The Supreme Court on Wednesday exonerated the six accused, including scientists S Nambi Narayanan and Sashi Kumar, in the Indian Space Research Organisation espionage case.

A division bench comprising Justices M K Mukherjee and S S M Quadri also quashed a notification of June 27, 1997, which enabled the state police to reopen the case after the Central Bureau of Investigation recommended its closure.

In a 35-page judgment, the SC has directed the Kerala government to pay a compensation of Rs 100,000 to each of the accused.

Besides Narayanan and Shashi Kumar, K Chandrasekhar, an agent of a Russian firm, businessman S K Sharma and two Maldivian nationals, Fouzia Hassan and Mariam Rasheeda, were also charged with passing on drawings and documents relating to the Viking engine and cryogenic technology to foreign agents five years ago.

They had been charged under sections three and four of the Indian Official Secrets Act, 1923.

The special branch of the Kerala police initially investigated the case. Later the CBI took over and, finding the allegations of espionage false, recommended closing the case. The chief judicial magistrate of Ernakulam, too, acquitted the six.

However, the Marxist government headed by E K Nayanar got the state police to reopen the investigation.

The withdrawal notification was challenged before the Kerala high court which held the notification as valid.
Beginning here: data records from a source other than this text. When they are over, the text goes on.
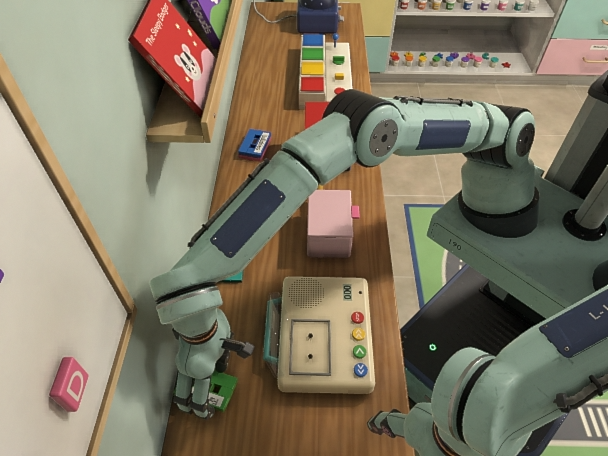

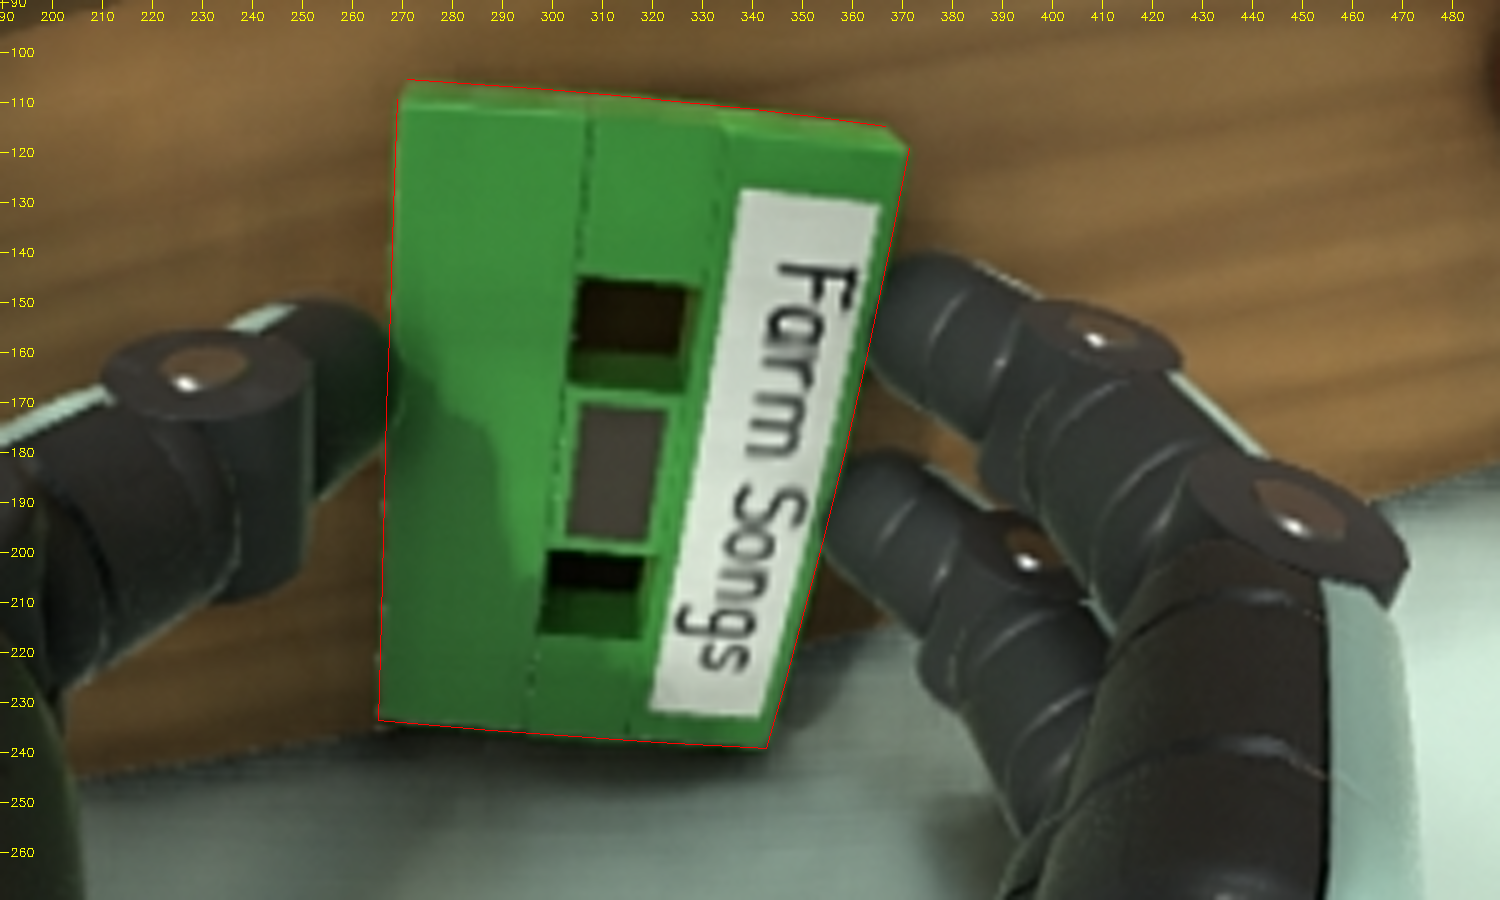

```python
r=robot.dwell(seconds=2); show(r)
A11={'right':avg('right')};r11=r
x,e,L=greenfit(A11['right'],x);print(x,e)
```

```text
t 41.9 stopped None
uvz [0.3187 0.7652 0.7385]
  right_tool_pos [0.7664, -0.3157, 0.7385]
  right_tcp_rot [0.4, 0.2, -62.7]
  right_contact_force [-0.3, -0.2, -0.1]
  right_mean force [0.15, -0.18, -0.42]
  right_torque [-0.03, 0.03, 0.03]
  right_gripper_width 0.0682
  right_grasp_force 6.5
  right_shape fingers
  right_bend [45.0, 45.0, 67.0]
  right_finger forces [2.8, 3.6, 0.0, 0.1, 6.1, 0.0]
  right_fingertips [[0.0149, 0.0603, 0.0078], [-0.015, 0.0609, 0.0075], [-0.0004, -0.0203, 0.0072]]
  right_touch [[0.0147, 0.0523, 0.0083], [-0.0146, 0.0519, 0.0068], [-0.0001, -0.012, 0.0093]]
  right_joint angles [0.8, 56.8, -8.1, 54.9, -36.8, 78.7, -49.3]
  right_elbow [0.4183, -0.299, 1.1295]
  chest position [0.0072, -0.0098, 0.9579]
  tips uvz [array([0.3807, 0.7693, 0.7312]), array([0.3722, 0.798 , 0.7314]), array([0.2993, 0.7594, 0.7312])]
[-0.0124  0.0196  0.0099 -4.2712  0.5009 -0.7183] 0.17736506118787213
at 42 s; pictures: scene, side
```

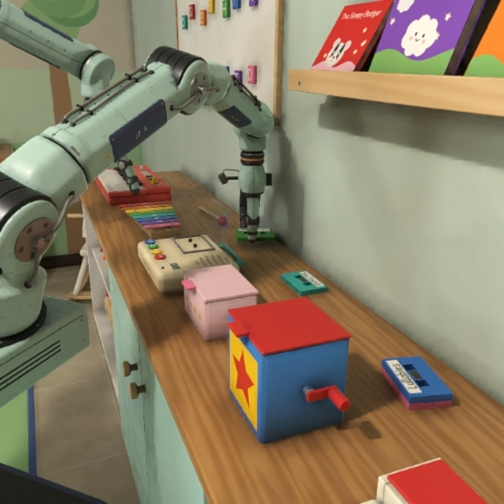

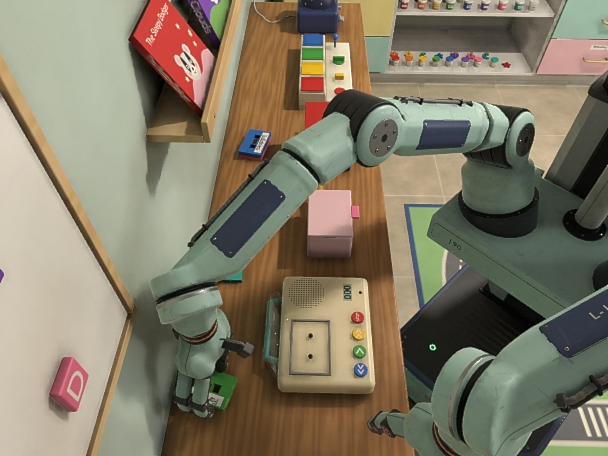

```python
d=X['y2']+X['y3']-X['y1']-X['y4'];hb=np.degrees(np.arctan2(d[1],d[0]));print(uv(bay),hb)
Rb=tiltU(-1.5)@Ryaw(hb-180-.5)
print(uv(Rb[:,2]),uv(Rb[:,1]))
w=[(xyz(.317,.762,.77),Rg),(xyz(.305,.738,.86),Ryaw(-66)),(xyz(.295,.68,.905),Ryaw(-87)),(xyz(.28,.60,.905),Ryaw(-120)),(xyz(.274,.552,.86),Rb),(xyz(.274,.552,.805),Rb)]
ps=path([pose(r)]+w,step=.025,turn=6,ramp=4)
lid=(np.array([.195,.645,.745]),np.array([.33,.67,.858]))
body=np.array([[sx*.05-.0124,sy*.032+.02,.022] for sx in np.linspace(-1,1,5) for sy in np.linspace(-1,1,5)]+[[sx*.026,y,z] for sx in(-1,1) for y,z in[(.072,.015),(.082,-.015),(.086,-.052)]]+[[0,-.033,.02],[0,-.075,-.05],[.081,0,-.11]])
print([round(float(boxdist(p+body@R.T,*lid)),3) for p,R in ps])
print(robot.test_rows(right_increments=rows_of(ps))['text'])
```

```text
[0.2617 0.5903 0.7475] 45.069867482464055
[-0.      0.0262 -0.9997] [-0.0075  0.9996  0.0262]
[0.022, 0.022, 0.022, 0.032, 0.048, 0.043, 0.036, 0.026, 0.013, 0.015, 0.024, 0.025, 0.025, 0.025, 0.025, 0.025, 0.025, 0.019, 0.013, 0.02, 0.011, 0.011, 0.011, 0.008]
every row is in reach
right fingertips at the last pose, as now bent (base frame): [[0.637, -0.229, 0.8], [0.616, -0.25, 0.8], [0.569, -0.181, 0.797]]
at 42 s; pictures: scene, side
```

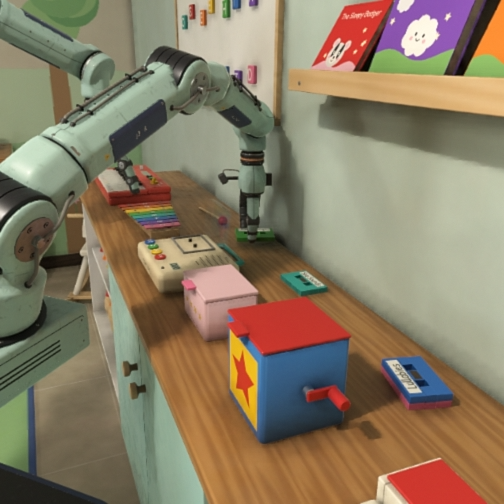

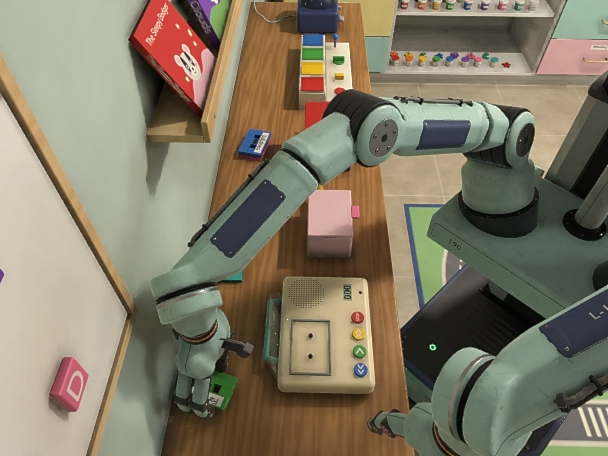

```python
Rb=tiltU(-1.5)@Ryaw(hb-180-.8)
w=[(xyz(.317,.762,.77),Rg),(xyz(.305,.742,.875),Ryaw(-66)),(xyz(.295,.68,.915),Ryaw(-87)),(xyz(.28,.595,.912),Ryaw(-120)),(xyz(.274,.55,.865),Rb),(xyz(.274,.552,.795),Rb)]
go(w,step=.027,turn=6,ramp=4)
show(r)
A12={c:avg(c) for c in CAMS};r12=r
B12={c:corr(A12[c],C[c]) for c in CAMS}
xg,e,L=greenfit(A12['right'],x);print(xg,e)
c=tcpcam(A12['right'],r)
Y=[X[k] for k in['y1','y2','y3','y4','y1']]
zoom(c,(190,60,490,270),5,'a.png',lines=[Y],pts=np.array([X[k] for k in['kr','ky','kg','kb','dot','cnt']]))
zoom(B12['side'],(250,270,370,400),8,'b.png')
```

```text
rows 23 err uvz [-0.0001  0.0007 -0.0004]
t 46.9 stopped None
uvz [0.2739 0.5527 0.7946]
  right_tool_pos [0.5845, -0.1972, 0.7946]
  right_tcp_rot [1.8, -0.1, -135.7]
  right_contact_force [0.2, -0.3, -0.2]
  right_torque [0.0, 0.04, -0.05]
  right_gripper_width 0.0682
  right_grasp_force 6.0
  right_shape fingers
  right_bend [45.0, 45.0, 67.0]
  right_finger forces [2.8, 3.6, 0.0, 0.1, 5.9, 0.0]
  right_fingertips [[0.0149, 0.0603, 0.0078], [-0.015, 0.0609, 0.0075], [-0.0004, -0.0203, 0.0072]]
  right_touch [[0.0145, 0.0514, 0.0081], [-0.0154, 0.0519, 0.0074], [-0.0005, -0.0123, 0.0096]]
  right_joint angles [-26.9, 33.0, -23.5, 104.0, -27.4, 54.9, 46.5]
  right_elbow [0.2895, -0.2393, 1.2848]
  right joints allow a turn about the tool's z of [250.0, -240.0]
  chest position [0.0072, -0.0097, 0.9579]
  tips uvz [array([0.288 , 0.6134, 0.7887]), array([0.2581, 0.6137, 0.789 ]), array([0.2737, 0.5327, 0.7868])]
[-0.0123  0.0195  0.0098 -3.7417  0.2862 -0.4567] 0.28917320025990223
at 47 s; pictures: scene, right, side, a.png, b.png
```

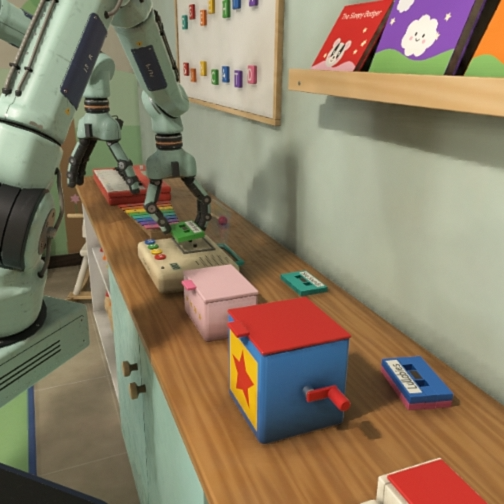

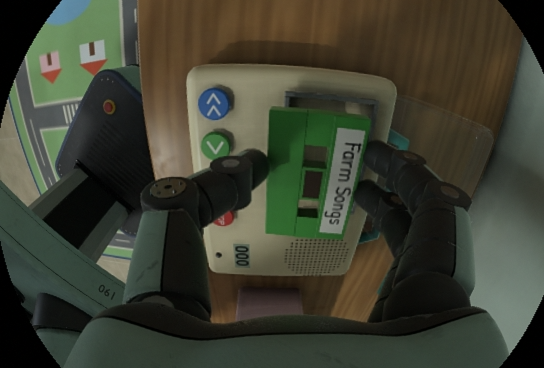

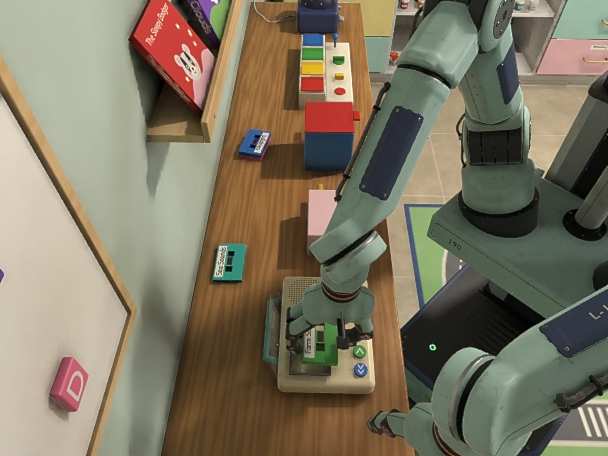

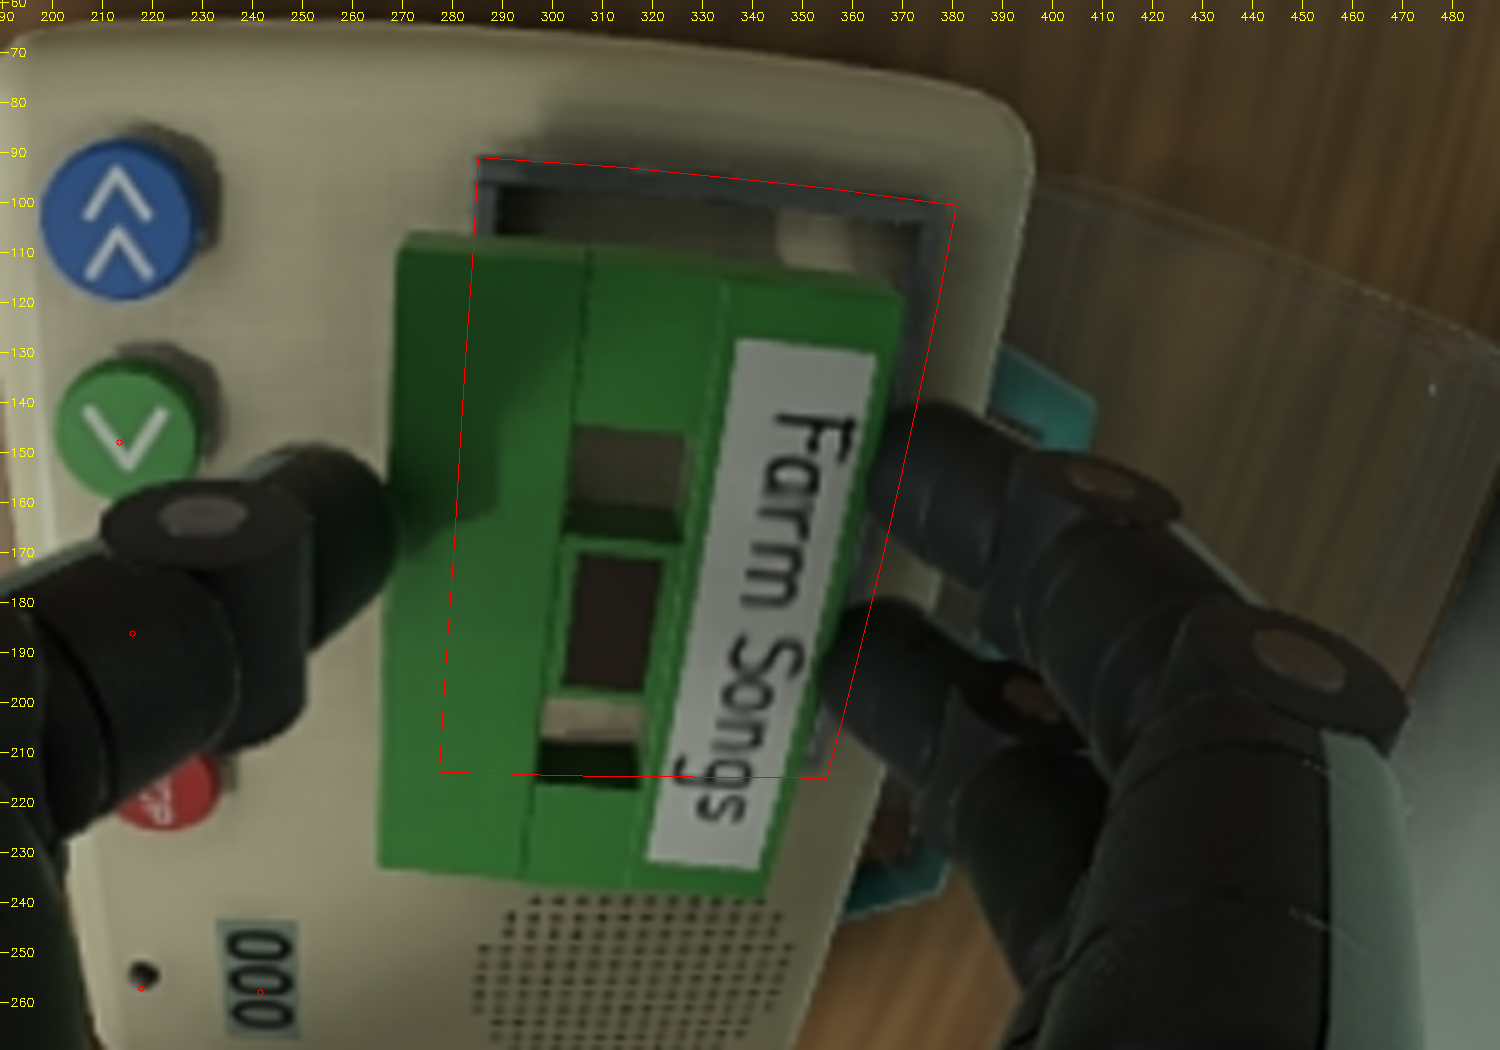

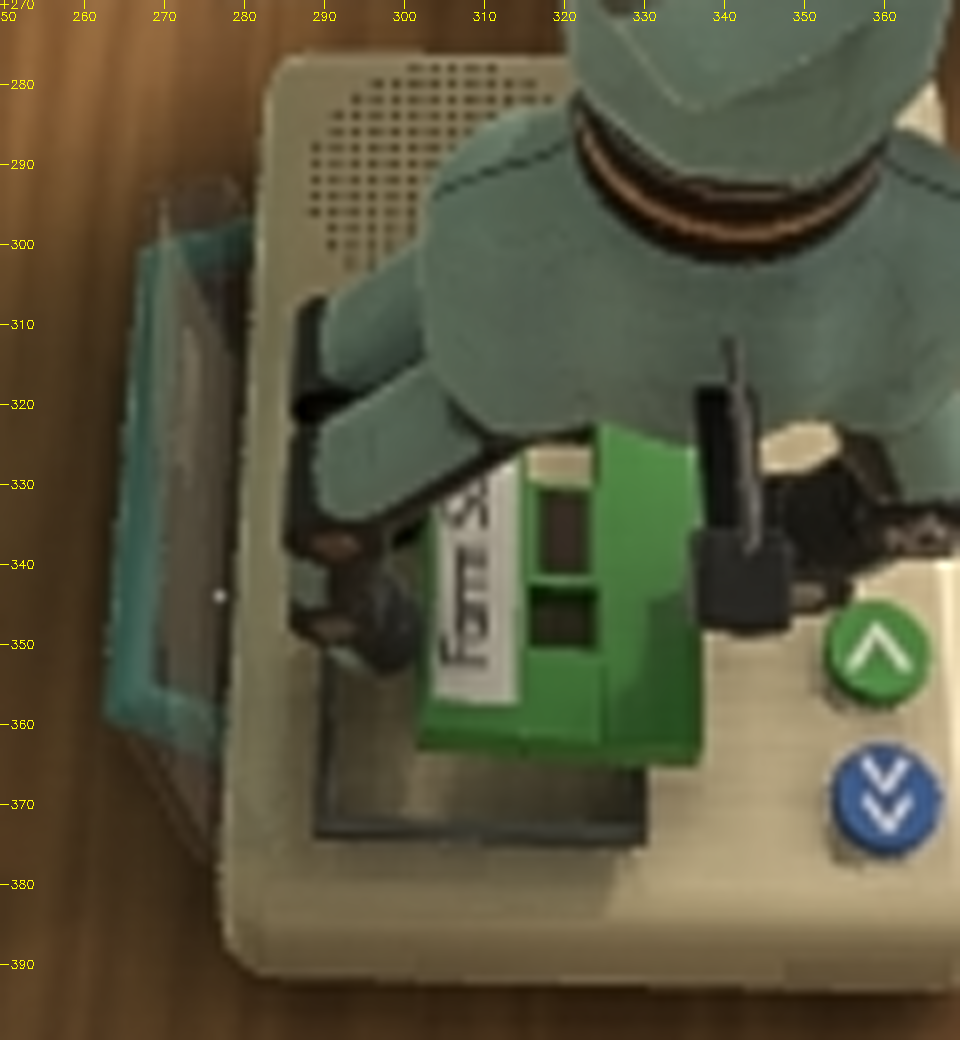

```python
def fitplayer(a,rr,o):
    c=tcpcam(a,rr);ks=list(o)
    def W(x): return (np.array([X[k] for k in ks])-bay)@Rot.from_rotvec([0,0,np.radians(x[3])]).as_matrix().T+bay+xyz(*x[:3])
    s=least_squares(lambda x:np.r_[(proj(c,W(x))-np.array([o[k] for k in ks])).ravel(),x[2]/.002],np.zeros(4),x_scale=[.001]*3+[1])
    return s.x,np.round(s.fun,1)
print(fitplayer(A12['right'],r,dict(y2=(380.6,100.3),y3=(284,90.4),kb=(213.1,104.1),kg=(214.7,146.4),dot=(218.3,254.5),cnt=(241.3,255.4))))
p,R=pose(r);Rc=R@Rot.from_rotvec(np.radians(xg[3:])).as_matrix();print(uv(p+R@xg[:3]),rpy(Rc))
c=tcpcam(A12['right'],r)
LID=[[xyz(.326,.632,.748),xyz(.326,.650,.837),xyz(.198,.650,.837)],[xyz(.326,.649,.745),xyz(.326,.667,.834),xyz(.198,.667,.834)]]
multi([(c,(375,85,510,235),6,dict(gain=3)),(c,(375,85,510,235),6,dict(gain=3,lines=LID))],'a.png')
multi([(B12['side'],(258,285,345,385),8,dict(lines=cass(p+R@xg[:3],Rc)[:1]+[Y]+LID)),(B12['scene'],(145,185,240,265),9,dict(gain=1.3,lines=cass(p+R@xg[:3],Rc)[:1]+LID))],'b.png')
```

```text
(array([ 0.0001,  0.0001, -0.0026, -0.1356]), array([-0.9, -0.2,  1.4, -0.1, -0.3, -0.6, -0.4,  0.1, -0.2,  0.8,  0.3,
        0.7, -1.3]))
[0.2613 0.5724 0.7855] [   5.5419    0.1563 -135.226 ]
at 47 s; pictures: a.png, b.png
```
Whereupon it was appealed in the apex court.

The SC observed that no investigation started by the CBI with the consent of a state government could be stopped midway.

''Even if we hold that the state government had the requisite power and authority to issue the impugned notification, still the same would be liable to be quashed on the ground of malafide exercise of power, eloquent proof of which had come on record in the instant case,'' the judges observed.

On studying the CBI report which runs to over 100 pages, the judges found it had made a detailed investigation from all angles before deciding the allegations were false.

The court said the Indian government had, by supporting the case of the accused in the high court, made it abundantly clear it was satisfied with the CBI's investigation and was strongly opposed to any attempt to reopen the case. Despite this, the court noted, the state government had been pursuing the matter zealously, knowing fully well that the accused could be prosecuted only at the central government's instance.

''We are constrained to say that the issuance of the impugned notification does not comport with the known pattern of a responsible government bound by the rule of law. This is undoubtedly a matter of concern and consternation. We say no more, '' the judges observed.